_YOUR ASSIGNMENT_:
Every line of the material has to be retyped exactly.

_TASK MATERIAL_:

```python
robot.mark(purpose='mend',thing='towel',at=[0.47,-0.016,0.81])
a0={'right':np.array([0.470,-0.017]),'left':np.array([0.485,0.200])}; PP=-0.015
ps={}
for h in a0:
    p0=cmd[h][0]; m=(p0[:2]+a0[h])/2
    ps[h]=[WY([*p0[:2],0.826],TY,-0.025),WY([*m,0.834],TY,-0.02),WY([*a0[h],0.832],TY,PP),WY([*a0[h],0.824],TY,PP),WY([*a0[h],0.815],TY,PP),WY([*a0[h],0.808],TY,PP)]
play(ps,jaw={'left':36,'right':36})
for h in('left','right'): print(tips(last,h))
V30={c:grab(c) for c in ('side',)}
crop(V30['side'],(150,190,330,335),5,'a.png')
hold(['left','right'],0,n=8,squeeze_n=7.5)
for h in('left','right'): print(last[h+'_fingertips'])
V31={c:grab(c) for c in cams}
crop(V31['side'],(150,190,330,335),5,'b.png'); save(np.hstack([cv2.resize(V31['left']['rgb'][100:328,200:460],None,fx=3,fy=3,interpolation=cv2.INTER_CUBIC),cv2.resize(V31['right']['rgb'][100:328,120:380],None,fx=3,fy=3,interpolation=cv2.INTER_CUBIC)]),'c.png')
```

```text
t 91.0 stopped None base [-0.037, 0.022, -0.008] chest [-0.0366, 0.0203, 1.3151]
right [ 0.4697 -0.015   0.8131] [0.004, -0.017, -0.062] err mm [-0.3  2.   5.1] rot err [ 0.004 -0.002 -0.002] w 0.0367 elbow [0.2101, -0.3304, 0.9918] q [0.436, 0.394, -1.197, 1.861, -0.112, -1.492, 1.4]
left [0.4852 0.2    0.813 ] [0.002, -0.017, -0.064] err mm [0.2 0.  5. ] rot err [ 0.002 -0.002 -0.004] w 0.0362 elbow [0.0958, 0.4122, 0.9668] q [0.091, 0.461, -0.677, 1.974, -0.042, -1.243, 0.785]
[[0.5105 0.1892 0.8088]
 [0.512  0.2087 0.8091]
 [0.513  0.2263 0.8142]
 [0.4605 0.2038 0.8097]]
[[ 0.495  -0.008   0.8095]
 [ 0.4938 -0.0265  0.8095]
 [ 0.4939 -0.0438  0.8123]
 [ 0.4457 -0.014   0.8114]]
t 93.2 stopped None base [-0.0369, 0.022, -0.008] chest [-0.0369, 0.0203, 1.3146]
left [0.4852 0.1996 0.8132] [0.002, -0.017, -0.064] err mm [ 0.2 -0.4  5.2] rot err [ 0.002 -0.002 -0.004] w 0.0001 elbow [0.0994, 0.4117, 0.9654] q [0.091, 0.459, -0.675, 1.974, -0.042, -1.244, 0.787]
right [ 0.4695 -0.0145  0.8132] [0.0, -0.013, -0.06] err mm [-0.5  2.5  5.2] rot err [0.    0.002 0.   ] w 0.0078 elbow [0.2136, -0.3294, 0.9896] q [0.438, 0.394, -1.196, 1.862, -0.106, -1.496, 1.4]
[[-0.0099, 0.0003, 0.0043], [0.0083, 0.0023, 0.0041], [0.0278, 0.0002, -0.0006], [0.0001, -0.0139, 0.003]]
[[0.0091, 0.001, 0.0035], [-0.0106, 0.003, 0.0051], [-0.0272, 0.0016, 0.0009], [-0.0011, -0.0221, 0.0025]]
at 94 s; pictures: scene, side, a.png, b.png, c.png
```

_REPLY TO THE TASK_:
```python
robot.mark(purpose='mend',thing='towel',at=[0.47,-0.016,0.81])
a0={'right':np.array([0.470,-0.017]),'left':np.array([0.485,0.200])}; PP=-0.015
ps={}
for h in a0:
    p0=cmd[h][0]; m=(p0[:2]+a0[h])/2
    ps[h]=[WY([*p0[:2],0.826],TY,-0.025),WY([*m,0.834],TY,-0.02),WY([*a0[h],0.832],TY,PP),WY([*a0[h],0.824],TY,PP),WY([*a0[h],0.815],TY,PP),WY([*a0[h],0.808],TY,PP)]
play(ps,jaw={'left':36,'right':36})
for h in('left','right'): print(tips(last,h))
V30={c:grab(c) for c in ('side',)}
crop(V30['side'],(150,190,330,335),5,'a.png')
hold(['left','right'],0,n=8,squeeze_n=7.5)
for h in('left','right'): print(last[h+'_fingertips'])
V31={c:grab(c) for c in cams}
crop(V31['side'],(150,190,330,335),5,'b.png'); save(np.hstack([cv2.resize(V31['left']['rgb'][100:328,200:460],None,fx=3,fy=3,interpolation=cv2.INTER_CUBIC),cv2.resize(V31['right']['rgb'][100:328,120:380],None,fx=3,fy=3,interpolation=cv2.INTER_CUBIC)]),'c.png')
```

```text
t 91.0 stopped None base [-0.037, 0.022, -0.008] chest [-0.0366, 0.0203, 1.3151]
right [ 0.4697 -0.015   0.8131] [0.004, -0.017, -0.062] err mm [-0.3  2.   5.1] rot err [ 0.004 -0.002 -0.002] w 0.0367 elbow [0.2101, -0.3304, 0.9918] q [0.436, 0.394, -1.197, 1.861, -0.112, -1.492, 1.4]
left [0.4852 0.2    0.813 ] [0.002, -0.017, -0.064] err mm [0.2 0.  5. ] rot err [ 0.002 -0.002 -0.004] w 0.0362 elbow [0.0958, 0.4122, 0.9668] q [0.091, 0.461, -0.677, 1.974, -0.042, -1.243, 0.785]
[[0.5105 0.1892 0.8088]
 [0.512  0.2087 0.8091]
 [0.513  0.2263 0.8142]
 [0.4605 0.2038 0.8097]]
[[ 0.495  -0.008   0.8095]
 [ 0.4938 -0.0265  0.8095]
 [ 0.4939 -0.0438  0.8123]
 [ 0.4457 -0.014   0.8114]]
t 93.2 stopped None base [-0.0369, 0.022, -0.008] chest [-0.0369, 0.0203, 1.3146]
left [0.4852 0.1996 0.8132] [0.002, -0.017, -0.064] err mm [ 0.2 -0.4  5.2] rot err [ 0.002 -0.002 -0.004] w 0.0001 elbow [0.0994, 0.4117, 0.9654] q [0.091, 0.459, -0.675, 1.974, -0.042, -1.244, 0.787]
right [ 0.4695 -0.0145  0.8132] [0.0, -0.013, -0.06] err mm [-0.5  2.5  5.2] rot err [0.    0.002 0.   ] w 0.0078 elbow [0.2136, -0.3294, 0.9896] q [0.438, 0.394, -1.196, 1.862, -0.106, -1.496, 1.4]
[[-0.0099, 0.0003, 0.0043], [0.0083, 0.0023, 0.0041], [0.0278, 0.0002, -0.0006], [0.0001, -0.0139, 0.003]]
[[0.0091, 0.001, 0.0035], [-0.0106, 0.003, 0.0051], [-0.0272, 0.0016, 0.0009], [-0.0011, -0.0221, 0.0025]]
at 94 s; pictures: scene, side, a.png, b.png, c.png
```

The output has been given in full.